Le fragment appartient à la création artistique. Détail isolé d'une scène plus vaste, il crée un sentiment de mystère et d'intrigue, incitant le spectateur à imaginer le reste de l'histoire à partir de son indice. Assemblé avec d'autres, il offre une nouvelle composition artistique, détermine un autre point de vue conceptuel, en scrutant les idées de fragmentation, de perte, de mémoire, de reconstruction ou même
de résilience.
Par sa nature le fragment fait écho à l'entier, par sa présence à ce qui a été perdu, à l'absence. A la fin de la deuxième guerre mondiale, Théodore Adorno affirme dans Minima Moralia. Réflexions sur la vie
mutilée que « Das Ganze ist das Unwahre », soit « Le Tout est Le Faux ». Cette assertion garde toute son actualité à l'ère de notre quotidien partagé entre réel et virtuel qui se contredisent en permanence avec notre rythme de vie accéléré, émietté. La partie nous apparaît plus authentique qu’un tout inaccessible pour lequel Hegel soutenait, lui dans sa Phénoménologie de l’Esprit, qu’il avait partie liée à la vérité.
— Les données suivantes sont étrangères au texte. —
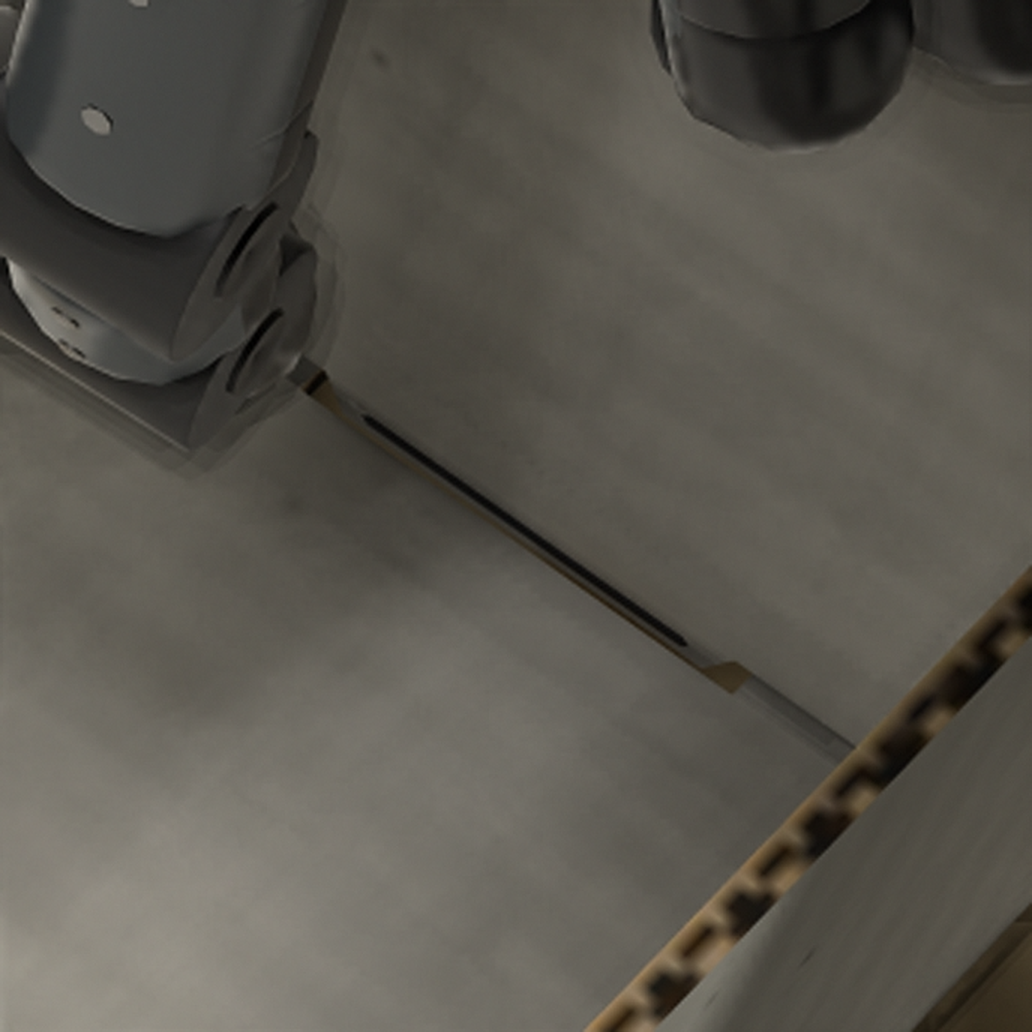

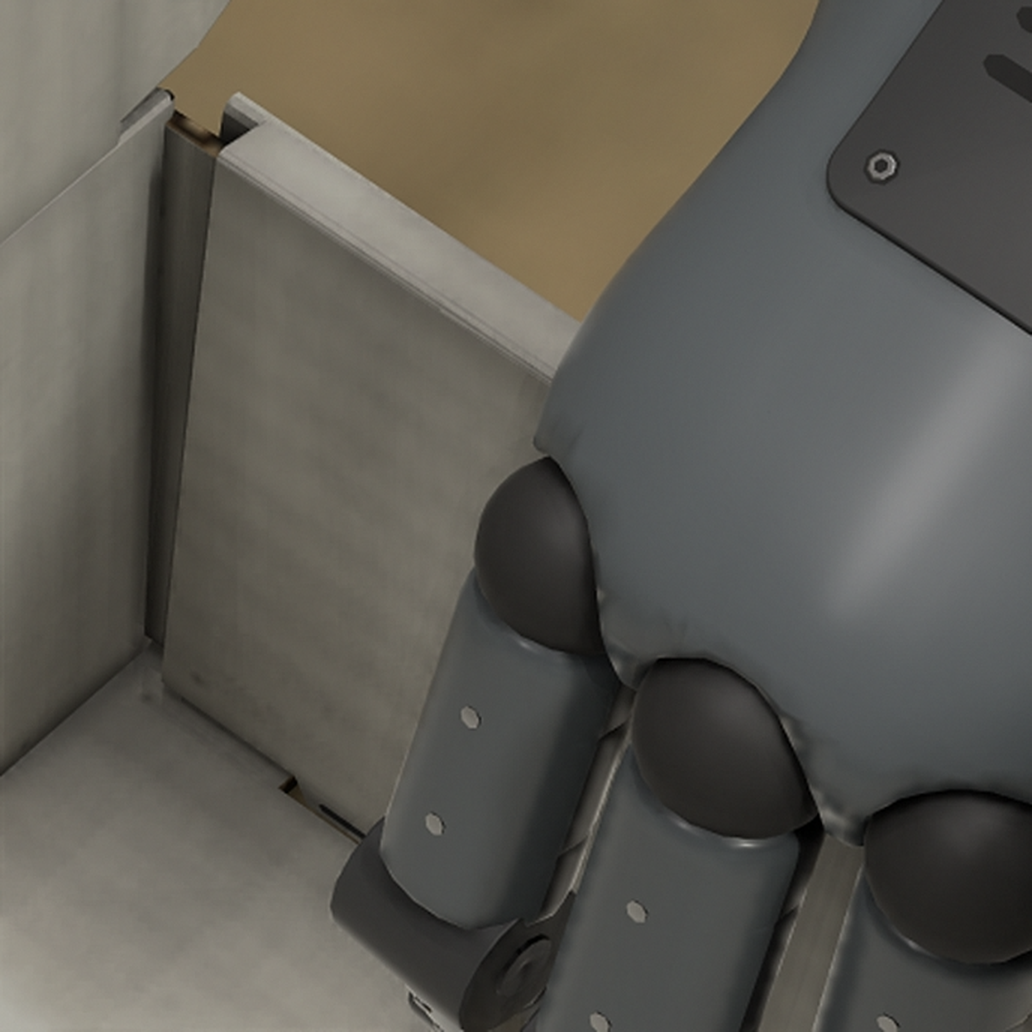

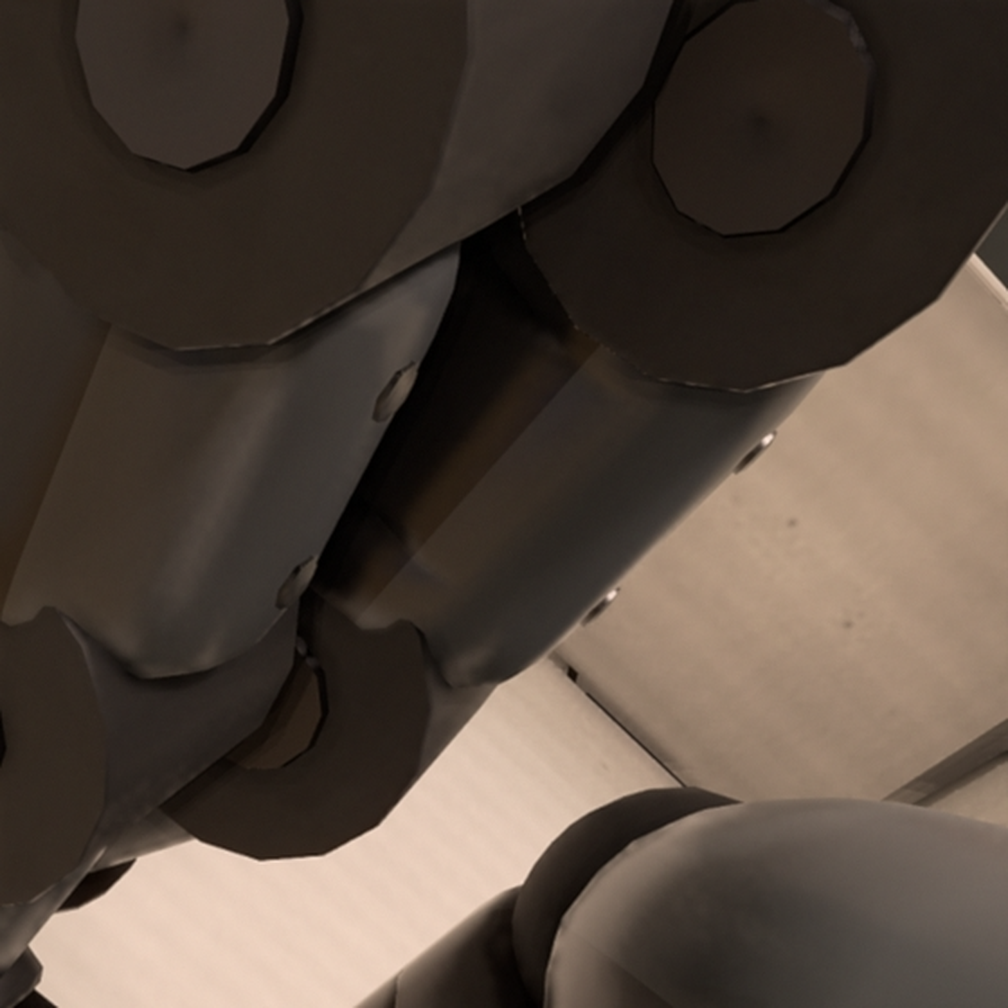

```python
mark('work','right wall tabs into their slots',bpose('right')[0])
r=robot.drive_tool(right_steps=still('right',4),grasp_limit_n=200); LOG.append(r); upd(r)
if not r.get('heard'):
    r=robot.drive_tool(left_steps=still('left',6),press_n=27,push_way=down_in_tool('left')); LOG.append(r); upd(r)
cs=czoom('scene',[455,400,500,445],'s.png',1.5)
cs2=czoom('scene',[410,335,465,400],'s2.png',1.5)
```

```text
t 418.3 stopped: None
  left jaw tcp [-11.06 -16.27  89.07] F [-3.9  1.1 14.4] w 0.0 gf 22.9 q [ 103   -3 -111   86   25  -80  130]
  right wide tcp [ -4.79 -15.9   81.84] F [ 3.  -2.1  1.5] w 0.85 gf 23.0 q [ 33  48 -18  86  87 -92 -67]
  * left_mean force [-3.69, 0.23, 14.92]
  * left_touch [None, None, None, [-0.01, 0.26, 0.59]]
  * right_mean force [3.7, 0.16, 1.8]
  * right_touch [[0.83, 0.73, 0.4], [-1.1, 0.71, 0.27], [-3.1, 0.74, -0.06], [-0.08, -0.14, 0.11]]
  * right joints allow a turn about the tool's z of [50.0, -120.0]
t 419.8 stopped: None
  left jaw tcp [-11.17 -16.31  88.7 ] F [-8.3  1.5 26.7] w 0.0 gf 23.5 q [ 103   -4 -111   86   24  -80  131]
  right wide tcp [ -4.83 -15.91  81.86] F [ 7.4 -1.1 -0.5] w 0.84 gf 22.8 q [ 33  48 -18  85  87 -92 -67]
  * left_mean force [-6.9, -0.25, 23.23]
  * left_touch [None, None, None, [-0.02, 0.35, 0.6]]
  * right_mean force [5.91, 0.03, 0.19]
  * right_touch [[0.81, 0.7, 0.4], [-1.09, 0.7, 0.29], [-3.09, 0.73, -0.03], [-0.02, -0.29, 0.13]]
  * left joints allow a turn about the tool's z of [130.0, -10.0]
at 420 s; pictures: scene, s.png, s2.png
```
Cette exposition montre un monde fractionné qui s'inscrit sur et avec le papier. Le papier est partie intégrante des œuvres, accessible et fragile, présent dans notre quotidien. Il est plié, découpé, tordu, recyclé. Il est témoin, fil conducteur. Il conserve les traces de nos pensées, de nos passages et les protège de manière éphémère et fugitive.